Le Liban a longtemps été une plaque-tournante financière régionale, dont la législation stricte sur le secret bancaire était perçue comme un atout, jusqu'à la profonde crise économique et financière qui a éclaté en 2019 et terni sa réputation.

Depuis, les autorités sont sous pression, interne et internationale, pour réformer une législation accusée d'avoir permis une fuite de capitaux au déclenchement de la crise, alors que les simples déposants étaient privés de leur épargne et que la valeur de la monnaie locale plongeait.

- Loi rétroactive sur dix ans -

Selon le groupe de défense des droits libanais Legal Agenda, les changements votés jeudi autorisent "les organes de contrôle et de régulation bancaire (...) à demander l'accès à toutes les informations sans raison particulière".

Ces organismes pourront avoir accès à des informations comme le nom des clients et les détails de leurs dépôts, et enquêter sur d'éventuelles activités suspectes, selon Legal Agenda.

La communauté internationale exige depuis longtemps d'importantes réformes pour débloquer des milliards de dollars et aider à la relance de l'économie libanaise, dont les maux sont imputés à la mauvaise gestion et à la corruption.

La récente guerre entre Israël et le mouvement libanais pro-iranien Hezbollah a aggravé la situation et le pays, à court d'argent, a besoin de fonds pour la reconstruction.

M. Salam a souligné que la réforme "ouvrait une page nouvelle" dans la lutte contre l'évasion fiscale, la corruption et le blanchiment.

Le ministre des Finances a relevé que la Banque centrale aura "plus de marge de manoeuvre" pour accéder à certains comptes.

Selon Alain Aoun, membre de la commission des finances du Parlement, une première réforme en 2022 avait été jugée insuffisante par le FMI. Les organismes de contrôle pourront désormais demander "l'information qu'ils veulent", a-t-il dit à l'AFP.

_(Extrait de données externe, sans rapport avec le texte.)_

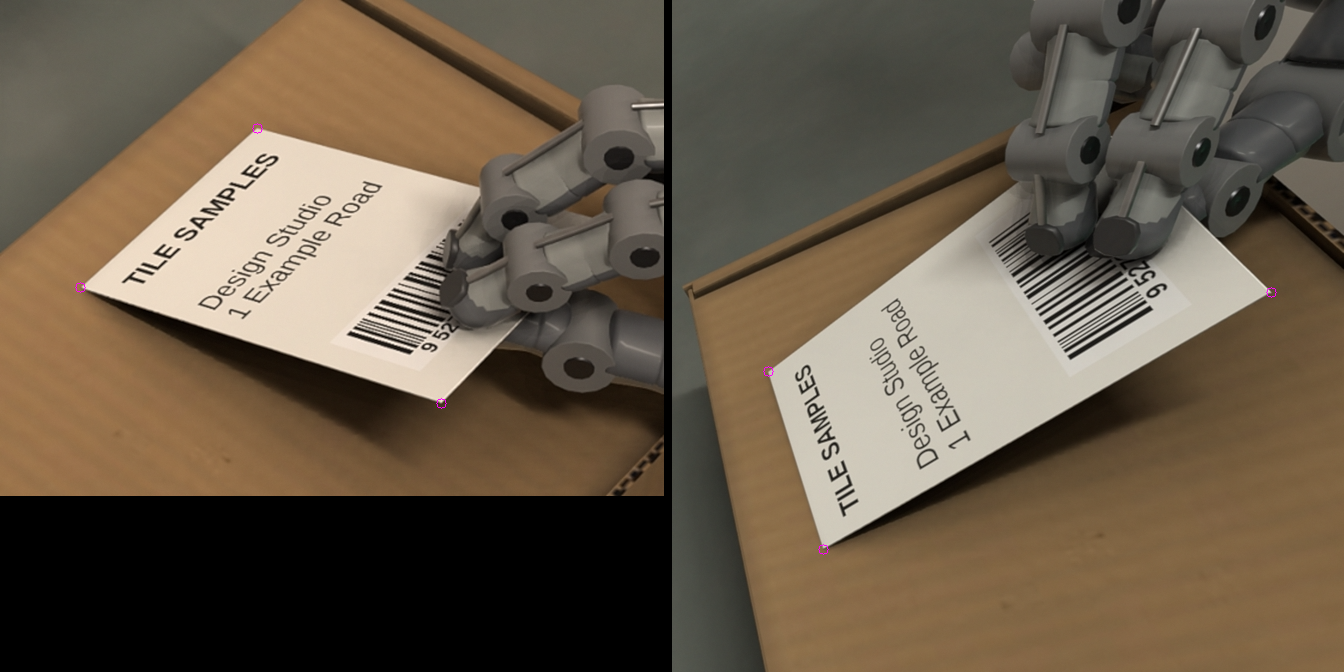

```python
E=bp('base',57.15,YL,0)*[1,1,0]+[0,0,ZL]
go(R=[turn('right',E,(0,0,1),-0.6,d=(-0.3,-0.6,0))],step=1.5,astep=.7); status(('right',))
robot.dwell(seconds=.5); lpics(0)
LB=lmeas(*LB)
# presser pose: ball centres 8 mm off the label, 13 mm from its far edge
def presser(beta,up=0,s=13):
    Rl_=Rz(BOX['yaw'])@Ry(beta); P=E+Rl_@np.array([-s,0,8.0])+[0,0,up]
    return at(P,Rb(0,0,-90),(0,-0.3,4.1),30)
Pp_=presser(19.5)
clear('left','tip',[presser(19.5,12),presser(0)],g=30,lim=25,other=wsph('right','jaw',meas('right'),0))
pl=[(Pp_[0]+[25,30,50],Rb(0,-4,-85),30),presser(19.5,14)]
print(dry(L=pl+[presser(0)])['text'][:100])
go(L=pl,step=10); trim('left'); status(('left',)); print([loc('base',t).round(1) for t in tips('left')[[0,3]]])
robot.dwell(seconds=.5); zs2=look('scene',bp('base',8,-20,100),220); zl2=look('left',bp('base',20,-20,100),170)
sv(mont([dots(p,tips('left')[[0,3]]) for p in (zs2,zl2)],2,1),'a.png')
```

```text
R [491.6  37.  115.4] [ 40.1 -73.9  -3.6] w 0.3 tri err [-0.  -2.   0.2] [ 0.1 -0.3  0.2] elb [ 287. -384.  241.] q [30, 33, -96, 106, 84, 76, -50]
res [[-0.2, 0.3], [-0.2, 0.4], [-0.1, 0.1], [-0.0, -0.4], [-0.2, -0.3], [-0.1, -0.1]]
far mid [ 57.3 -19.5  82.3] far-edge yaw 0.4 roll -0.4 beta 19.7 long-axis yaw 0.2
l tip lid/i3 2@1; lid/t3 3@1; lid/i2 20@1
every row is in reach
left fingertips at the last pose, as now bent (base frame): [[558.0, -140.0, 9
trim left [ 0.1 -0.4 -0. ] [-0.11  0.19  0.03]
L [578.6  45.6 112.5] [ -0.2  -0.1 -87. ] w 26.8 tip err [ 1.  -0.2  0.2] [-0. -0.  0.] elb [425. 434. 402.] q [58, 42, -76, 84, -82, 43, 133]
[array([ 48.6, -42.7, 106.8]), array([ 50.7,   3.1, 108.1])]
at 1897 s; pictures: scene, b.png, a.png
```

En avril 2022, le Liban et le FMI avaient conclu un accord sous conditions pour un prêt sur 46 mois de trois milliards de dollars, mais les réformes alors exigées n'ont pour la plupart pas été entreprises.

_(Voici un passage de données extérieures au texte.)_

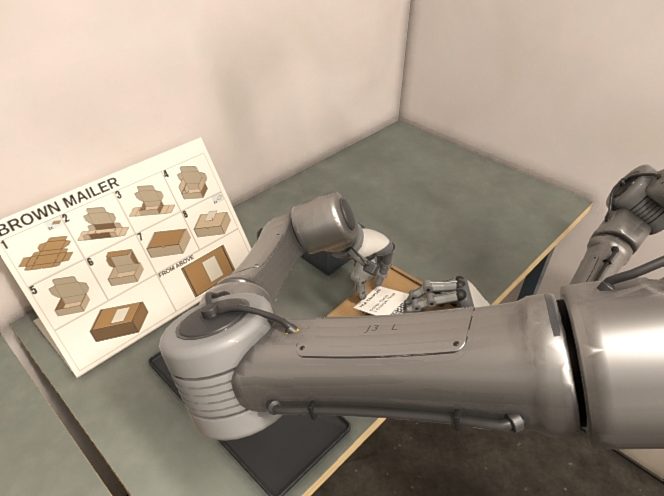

En février, le FMI s'est dit ouvert à un nouvel accord, et le nouveau gouvernement libanais a promis d'autres réformes. Il doit prochainement soumettre au Parlement un projet de loi pour restructurer le secteur bancaire.

Mercredi, le gouvernement a aussi signé un accord de 250 millions de dollars avec la Banque mondiale pour relancer son secteur électrique en déshérence, qui prive régulièrement les Libanais de courant.